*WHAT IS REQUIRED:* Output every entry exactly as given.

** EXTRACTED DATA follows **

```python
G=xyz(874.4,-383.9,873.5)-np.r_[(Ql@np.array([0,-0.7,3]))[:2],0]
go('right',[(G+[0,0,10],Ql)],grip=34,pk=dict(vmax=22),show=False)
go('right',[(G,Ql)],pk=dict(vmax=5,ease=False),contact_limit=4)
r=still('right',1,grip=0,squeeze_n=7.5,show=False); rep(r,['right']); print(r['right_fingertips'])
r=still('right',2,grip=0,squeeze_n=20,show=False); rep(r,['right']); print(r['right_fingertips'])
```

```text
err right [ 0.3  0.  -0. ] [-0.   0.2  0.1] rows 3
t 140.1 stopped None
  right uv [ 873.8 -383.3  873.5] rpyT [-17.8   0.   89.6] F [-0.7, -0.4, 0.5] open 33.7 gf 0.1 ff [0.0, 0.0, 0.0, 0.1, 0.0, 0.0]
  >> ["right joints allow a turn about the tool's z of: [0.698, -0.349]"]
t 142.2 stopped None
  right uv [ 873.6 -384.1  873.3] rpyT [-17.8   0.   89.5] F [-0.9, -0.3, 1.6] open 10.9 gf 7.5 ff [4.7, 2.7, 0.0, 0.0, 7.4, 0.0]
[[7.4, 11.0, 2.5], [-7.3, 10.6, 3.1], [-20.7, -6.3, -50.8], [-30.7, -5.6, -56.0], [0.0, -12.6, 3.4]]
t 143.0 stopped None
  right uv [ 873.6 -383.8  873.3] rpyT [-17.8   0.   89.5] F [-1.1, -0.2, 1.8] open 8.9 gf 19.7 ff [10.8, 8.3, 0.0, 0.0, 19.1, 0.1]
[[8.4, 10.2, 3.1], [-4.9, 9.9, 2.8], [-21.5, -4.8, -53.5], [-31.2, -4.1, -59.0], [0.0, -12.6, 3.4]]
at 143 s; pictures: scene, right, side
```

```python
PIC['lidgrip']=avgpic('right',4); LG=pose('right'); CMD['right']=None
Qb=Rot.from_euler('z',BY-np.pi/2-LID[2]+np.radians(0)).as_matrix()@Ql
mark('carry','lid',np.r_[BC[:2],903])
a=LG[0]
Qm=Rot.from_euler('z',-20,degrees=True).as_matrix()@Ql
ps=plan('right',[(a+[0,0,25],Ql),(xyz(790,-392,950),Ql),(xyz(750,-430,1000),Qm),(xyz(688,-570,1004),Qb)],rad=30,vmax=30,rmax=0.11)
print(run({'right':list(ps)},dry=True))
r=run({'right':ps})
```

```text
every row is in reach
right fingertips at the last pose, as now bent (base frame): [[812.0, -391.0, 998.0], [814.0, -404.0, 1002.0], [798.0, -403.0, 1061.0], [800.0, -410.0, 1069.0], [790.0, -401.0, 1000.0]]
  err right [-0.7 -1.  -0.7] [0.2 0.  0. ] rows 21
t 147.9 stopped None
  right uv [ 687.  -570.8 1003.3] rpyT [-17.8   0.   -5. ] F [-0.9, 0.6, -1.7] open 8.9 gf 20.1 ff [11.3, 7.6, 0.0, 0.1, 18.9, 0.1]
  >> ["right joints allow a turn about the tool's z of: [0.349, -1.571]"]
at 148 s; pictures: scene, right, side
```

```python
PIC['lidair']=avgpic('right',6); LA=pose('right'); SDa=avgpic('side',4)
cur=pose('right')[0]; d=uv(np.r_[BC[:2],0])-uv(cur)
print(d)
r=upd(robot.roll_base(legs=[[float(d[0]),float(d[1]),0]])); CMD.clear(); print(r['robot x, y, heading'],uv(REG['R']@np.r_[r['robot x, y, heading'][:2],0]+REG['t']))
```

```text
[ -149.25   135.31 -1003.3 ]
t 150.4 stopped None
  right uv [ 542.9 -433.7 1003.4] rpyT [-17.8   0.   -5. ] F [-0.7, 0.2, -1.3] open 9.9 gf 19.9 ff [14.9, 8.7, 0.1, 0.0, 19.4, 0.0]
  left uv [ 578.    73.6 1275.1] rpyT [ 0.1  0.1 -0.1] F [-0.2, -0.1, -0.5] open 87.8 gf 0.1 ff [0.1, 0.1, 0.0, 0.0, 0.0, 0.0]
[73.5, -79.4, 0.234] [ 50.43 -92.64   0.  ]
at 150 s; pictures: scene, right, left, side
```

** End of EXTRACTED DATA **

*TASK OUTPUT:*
```python
G=xyz(874.4,-383.9,873.5)-np.r_[(Ql@np.array([0,-0.7,3]))[:2],0]
go('right',[(G+[0,0,10],Ql)],grip=34,pk=dict(vmax=22),show=False)
go('right',[(G,Ql)],pk=dict(vmax=5,ease=False),contact_limit=4)
r=still('right',1,grip=0,squeeze_n=7.5,show=False); rep(r,['right']); print(r['right_fingertips'])
r=still('right',2,grip=0,squeeze_n=20,show=False); rep(r,['right']); print(r['right_fingertips'])
```

```text
err right [ 0.3  0.  -0. ] [-0.   0.2  0.1] rows 3
t 140.1 stopped None
  right uv [ 873.8 -383.3  873.5] rpyT [-17.8   0.   89.6] F [-0.7, -0.4, 0.5] open 33.7 gf 0.1 ff [0.0, 0.0, 0.0, 0.1, 0.0, 0.0]
  >> ["right joints allow a turn about the tool's z of: [0.698, -0.349]"]
t 142.2 stopped None
  right uv [ 873.6 -384.1  873.3] rpyT [-17.8   0.   89.5] F [-0.9, -0.3, 1.6] open 10.9 gf 7.5 ff [4.7, 2.7, 0.0, 0.0, 7.4, 0.0]
[[7.4, 11.0, 2.5], [-7.3, 10.6, 3.1], [-20.7, -6.3, -50.8], [-30.7, -5.6, -56.0], [0.0, -12.6, 3.4]]
t 143.0 stopped None
  right uv [ 873.6 -383.8  873.3] rpyT [-17.8   0.   89.5] F [-1.1, -0.2, 1.8] open 8.9 gf 19.7 ff [10.8, 8.3, 0.0, 0.0, 19.1, 0.1]
[[8.4, 10.2, 3.1], [-4.9, 9.9, 2.8], [-21.5, -4.8, -53.5], [-31.2, -4.1, -59.0], [0.0, -12.6, 3.4]]
at 143 s; pictures: scene, right, side
```

```python
PIC['lidgrip']=avgpic('right',4); LG=pose('right'); CMD['right']=None
Qb=Rot.from_euler('z',BY-np.pi/2-LID[2]+np.radians(0)).as_matrix()@Ql
mark('carry','lid',np.r_[BC[:2],903])
a=LG[0]
Qm=Rot.from_euler('z',-20,degrees=True).as_matrix()@Ql
ps=plan('right',[(a+[0,0,25],Ql),(xyz(790,-392,950),Ql),(xyz(750,-430,1000),Qm),(xyz(688,-570,1004),Qb)],rad=30,vmax=30,rmax=0.11)
print(run({'right':list(ps)},dry=True))
r=run({'right':ps})
```

```text
every row is in reach
right fingertips at the last pose, as now bent (base frame): [[812.0, -391.0, 998.0], [814.0, -404.0, 1002.0], [798.0, -403.0, 1061.0], [800.0, -410.0, 1069.0], [790.0, -401.0, 1000.0]]
  err right [-0.7 -1.  -0.7] [0.2 0.  0. ] rows 21
t 147.9 stopped None
  right uv [ 687.  -570.8 1003.3] rpyT [-17.8   0.   -5. ] F [-0.9, 0.6, -1.7] open 8.9 gf 20.1 ff [11.3, 7.6, 0.0, 0.1, 18.9, 0.1]
  >> ["right joints allow a turn about the tool's z of: [0.349, -1.571]"]
at 148 s; pictures: scene, right, side
```

```python
PIC['lidair']=avgpic('right',6); LA=pose('right'); SDa=avgpic('side',4)
cur=pose('right')[0]; d=uv(np.r_[BC[:2],0])-uv(cur)
print(d)
r=upd(robot.roll_base(legs=[[float(d[0]),float(d[1]),0]])); CMD.clear(); print(r['robot x, y, heading'],uv(REG['R']@np.r_[r['robot x, y, heading'][:2],0]+REG['t']))
```

```text
[ -149.25   135.31 -1003.3 ]
t 150.4 stopped None
  right uv [ 542.9 -433.7 1003.4] rpyT [-17.8   0.   -5. ] F [-0.7, 0.2, -1.3] open 9.9 gf 19.9 ff [14.9, 8.7, 0.1, 0.0, 19.4, 0.0]
  left uv [ 578.    73.6 1275.1] rpyT [ 0.1  0.1 -0.1] F [-0.2, -0.1, -0.5] open 87.8 gf 0.1 ff [0.1, 0.1, 0.0, 0.0, 0.0, 0.0]
[73.5, -79.4, 0.234] [ 50.43 -92.64   0.  ]
at 150 s; pictures: scene, right, left, side
```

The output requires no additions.